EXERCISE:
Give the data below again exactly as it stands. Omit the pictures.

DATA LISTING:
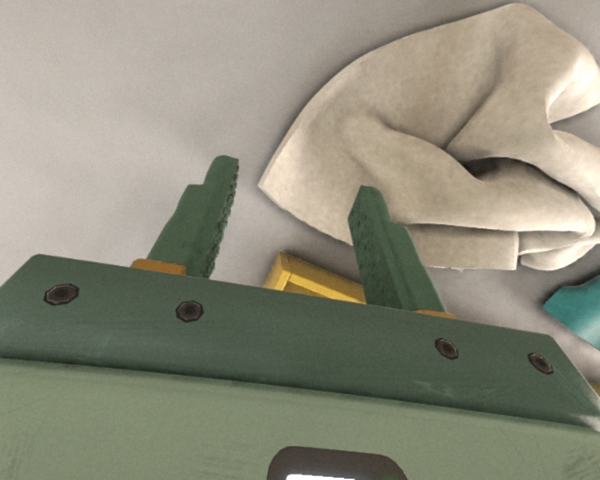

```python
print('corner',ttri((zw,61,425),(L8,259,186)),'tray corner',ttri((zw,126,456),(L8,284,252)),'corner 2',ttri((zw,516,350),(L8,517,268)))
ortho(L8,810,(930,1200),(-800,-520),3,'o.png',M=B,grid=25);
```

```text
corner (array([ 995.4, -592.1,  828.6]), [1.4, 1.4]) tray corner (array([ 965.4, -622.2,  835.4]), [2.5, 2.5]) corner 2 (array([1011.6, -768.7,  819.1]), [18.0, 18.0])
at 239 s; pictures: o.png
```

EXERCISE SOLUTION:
```python
print('corner',ttri((zw,61,425),(L8,259,186)),'tray corner',ttri((zw,126,456),(L8,284,252)),'corner 2',ttri((zw,516,350),(L8,517,268)))
ortho(L8,810,(930,1200),(-800,-520),3,'o.png',M=B,grid=25);
```

```text
corner (array([ 995.4, -592.1,  828.6]), [1.4, 1.4]) tray corner (array([ 965.4, -622.2,  835.4]), [2.5, 2.5]) corner 2 (array([1011.6, -768.7,  819.1]), [18.0, 18.0])
at 239 s; pictures: o.png
```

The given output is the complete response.